In two new papers, Rice University researchers report using ultracentrifugation (UCF) to create highly purified samples of carbon nanotube species.
One team, led by Rice Professor Junichiro Kono and graduate students Erik Haroz and William Rice, has made a small but significant step toward the dream of an efficient nationwide electrical grid that depends on highly conductive quantum nanowire.
The other, led by Rice Professor Bruce Weisman and graduate student Saunab Ghosh, employed UCF to prepare structurally sorted batches of semiconducting nanotubes that could find critical uses in medicine and electronics.
UCF is what it sounds like: a super-fast version of the centrifuge process medical lab technicians use to separate blood cells from plasma.
The process involves suspending mixtures of single-walled carbon nanotubes in combinations of liquids of different densities. When spun by a centrifuge at up to 250,000 g that's 250,000 times the force of gravity the nanotubes migrate to the liquids that match their own particular densities. After several hours in the centrifuge, the test tube becomes a colorful parfait with layers of purified nanotubes. Each species has its own electronic and optical characteristics, all of which are useful in various ways.

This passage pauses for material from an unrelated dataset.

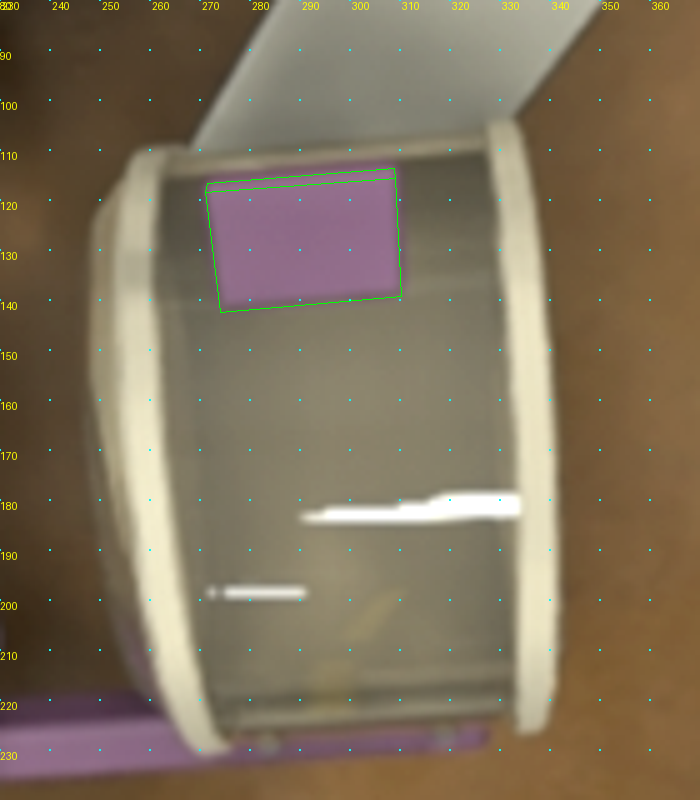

Weisman's lab reported its results in today's online edition of Nature Nanotechnology. Weisman is a professor of chemistry at Rice.

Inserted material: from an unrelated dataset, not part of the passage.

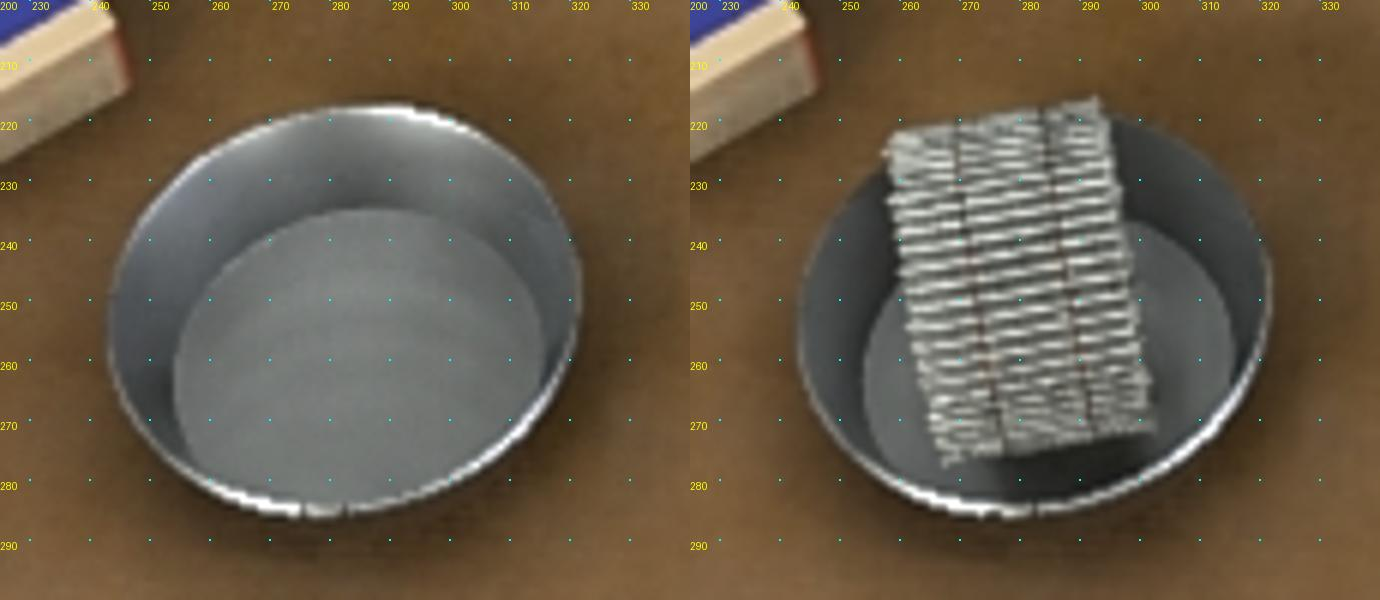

Kono's lab reported its results recently in the online edition of ACS Nano. Kono is a professor in electrical and computer engineering and professor of physics and astronomy.
The lack of pure batches of nanotubes species "has been a real hindrance in the field for nearly 20 years," Weisman said. While the UCF technique is not new, Ghosh found careful fine-tuning of the gradient structure let him sort at least 10 of the numerous species of nanotubes contained in a single sample produced by the Rice-created HiPco process.
Basic research is a big early winner, "because when you can get pure samples of nanotubes, you can learn so much more about them," Weisman said. "Secondly, some electronic applications become much simpler because the tube type determines the nanotube's band gap, a crucial electronic property." Biomedical applications may benefit by exploiting the optical properties of specific types of nanotubes.
In the Kono lab, metallic nanotubes rose to the top of the spinning vial while nearly all of the semiconducting nanotubes sank to the bottom. What surprised lead researchers Haroz and Rice was that nearly all of the metallic tubes were armchair SWNTs, the most desirable species for the manufacture of quantum nanowire. Zigzag and near-zigzag species, also considered metallic, would also sink out.
Armchair nanotubes are so-called because of their "U"-shaped end segments. Theoretically, armchairs are the most conductive nanotubes, letting electrons charge down the middle with nothing to slow them.
The composition of the gradient solution made a difference in the quality of the samples, Haroz said. "One of the surfactants we're using, sodium cholate, has a molecular structure that's similar to a nanotube -- basically hexagons put together," he said. "We think there's a match between the sodium cholate and the structure of nanotubes, and it binds just a little bit better to an armchair than it does to zigzags."
Hurdles remain in the path to quantum armchair nanowires that nanotechnology pioneer and Nobel laureate Richard Smalley, Haroz' first mentor at Rice who died in 2005, felt would be a panacea for many of the world's problems. Fix the distribution of energy and solutions to other challenges clean water, food, environmental woes will fall into place, he believed.
"Step 1 of the armchair quantum nanowire project is, 'Can we get armchairs?' We've done that," said Haroz. "Now let's make macroscopic structures -- not necessarily long cables, but small structures -- to test their conductivity."